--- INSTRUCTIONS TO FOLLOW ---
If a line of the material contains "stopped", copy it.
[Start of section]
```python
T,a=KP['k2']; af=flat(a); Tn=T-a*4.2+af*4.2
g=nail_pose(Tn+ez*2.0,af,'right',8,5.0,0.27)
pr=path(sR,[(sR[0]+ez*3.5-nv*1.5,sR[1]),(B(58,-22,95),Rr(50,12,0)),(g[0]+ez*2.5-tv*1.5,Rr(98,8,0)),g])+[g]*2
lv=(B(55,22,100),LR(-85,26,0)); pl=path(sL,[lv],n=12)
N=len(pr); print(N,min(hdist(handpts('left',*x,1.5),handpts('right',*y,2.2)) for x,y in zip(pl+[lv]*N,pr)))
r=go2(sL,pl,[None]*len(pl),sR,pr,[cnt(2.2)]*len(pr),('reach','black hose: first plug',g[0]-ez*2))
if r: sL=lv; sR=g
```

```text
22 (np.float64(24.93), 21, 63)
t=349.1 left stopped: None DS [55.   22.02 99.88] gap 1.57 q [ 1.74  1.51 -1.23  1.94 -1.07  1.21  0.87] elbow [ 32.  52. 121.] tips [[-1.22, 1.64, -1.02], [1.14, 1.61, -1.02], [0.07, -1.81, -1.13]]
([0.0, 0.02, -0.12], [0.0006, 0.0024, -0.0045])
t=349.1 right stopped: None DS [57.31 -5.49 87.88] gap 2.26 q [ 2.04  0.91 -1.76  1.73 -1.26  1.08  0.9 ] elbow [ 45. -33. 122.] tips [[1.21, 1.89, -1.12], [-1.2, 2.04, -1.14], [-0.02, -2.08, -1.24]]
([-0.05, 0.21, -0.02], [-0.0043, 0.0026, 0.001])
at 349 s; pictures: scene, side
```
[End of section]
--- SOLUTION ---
t=349.1 left stopped: None DS [55.   22.02 99.88] gap 1.57 q [ 1.74  1.51 -1.23  1.94 -1.07  1.21  0.87] elbow [ 32.  52. 121.] tips [[-1.22, 1.64, -1.02], [1.14, 1.61, -1.02], [0.07, -1.81, -1.13]]
t=349.1 right stopped: None DS [57.31 -5.49 87.88] gap 2.26 q [ 2.04  0.91 -1.76  1.73 -1.26  1.08  0.9 ] elbow [ 45. -33. 122.] tips [[1.21, 1.89, -1.12], [-1.2, 2.04, -1.14], [-0.02, -2.08, -1.24]]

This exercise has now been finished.